Баба! С этого началось, когда нынешней весной она приехала сюда по распределению и сидела в приемной начальника шахты. Путевку ее секретарша давно передала начальнику. То и дело в кабинет торопливо входили разные озабоченные люди. А ее все не вызывали. Из-за тонкой двери доносился гул голосов. И она разобрала кем-то громко и сердито произнесенную фразу:
— С ума они спятили в управлении — энергетиком на шахту прислать бабу!
Потом ее пригласили в тесный прокуренный кабинет с обшарпанным столом и разными стульями. От обиды и волнения у нее туманилось в глазах. Мужчины сидели и стояли потупившись. Начальник, не глядя, пожал руку, указал подбородком:
— Главный энергетик. Покажет участок. Сергей Иваныч, устрой там с квартирой что надо.
Сейчас, вспоминая это ужасное «отстраняетесь», сказанное только что Сергеем Ивановичем, Катя думала о том, что этому человеку, задавленному заботами на работе и дома — у него недавно умерла жена, и на руках остались три сына, — совсем не до нее, он, может, и не хотел обидеть… Да и не только ему, всем здесь, кажется, было не до нее.

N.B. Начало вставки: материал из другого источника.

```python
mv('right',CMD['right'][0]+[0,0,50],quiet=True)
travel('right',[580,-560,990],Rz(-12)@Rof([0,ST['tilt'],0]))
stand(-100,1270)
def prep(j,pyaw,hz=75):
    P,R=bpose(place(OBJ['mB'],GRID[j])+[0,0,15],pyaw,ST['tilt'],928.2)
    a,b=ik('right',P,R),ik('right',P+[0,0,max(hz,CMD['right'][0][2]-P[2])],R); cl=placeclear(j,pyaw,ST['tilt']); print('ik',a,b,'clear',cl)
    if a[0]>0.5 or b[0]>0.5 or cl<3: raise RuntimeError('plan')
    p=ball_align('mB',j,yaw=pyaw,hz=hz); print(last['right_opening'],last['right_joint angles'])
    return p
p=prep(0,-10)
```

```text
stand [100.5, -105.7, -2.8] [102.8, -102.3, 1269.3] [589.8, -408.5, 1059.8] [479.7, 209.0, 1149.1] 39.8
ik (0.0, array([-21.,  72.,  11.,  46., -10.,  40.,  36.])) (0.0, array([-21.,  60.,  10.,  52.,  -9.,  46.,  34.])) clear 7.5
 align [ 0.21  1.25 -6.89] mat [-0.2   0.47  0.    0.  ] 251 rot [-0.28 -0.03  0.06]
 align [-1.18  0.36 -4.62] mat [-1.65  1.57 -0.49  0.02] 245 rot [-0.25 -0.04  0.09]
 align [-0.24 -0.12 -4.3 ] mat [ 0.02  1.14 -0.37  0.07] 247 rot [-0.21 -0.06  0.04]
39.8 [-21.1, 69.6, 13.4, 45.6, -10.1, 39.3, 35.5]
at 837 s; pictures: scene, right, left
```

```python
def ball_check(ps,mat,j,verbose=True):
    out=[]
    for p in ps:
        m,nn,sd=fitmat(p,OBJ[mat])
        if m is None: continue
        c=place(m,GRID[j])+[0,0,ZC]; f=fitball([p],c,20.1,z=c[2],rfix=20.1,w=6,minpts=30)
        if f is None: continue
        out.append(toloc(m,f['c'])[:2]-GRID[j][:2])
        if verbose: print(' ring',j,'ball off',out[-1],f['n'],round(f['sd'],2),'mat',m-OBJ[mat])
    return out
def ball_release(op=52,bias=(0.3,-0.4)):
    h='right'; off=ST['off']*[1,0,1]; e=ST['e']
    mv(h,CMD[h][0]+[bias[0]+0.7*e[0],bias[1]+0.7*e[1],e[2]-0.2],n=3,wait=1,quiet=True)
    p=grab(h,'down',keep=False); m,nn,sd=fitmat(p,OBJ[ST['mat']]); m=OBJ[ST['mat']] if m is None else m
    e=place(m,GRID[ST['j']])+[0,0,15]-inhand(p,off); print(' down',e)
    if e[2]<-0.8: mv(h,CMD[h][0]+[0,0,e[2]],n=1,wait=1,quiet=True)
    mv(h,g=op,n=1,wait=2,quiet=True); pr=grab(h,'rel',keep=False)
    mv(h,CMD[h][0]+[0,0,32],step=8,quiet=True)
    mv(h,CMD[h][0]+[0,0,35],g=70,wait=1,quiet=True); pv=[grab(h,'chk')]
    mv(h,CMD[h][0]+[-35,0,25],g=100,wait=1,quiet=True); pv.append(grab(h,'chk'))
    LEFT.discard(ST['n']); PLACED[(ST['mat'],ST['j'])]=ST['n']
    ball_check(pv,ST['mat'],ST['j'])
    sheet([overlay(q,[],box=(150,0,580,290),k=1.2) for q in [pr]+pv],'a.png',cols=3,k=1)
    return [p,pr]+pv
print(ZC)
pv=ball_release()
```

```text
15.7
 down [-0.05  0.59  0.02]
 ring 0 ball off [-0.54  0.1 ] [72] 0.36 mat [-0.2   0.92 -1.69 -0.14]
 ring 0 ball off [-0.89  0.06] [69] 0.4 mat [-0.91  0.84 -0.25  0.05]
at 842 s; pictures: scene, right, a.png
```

Катя зажмурилась. И так ей захотелось открыть глаза и увидеть себя дома, рядом с мамой, увидеть ее веселые глаза. И чтобы за окном не глухая синяя стена тайги, а солнечная рябь Оки с озорными гудками пароходов, с белыми бурунчиками от юрких моторок, с тенистыми яблочными садами на высоком берегу…
В дверь твердо и деликатно постучали. Катя зло подобралась и вызывающе, рывком отворила дверь.
— А чаем тут угощают? — радостно сказал он, не переступая порога.
В сумрачной комнате будто посветлело от его выгоревших волос, от ярких синих глаз, от плечистой фигуры, дышащей здоровьем и силой.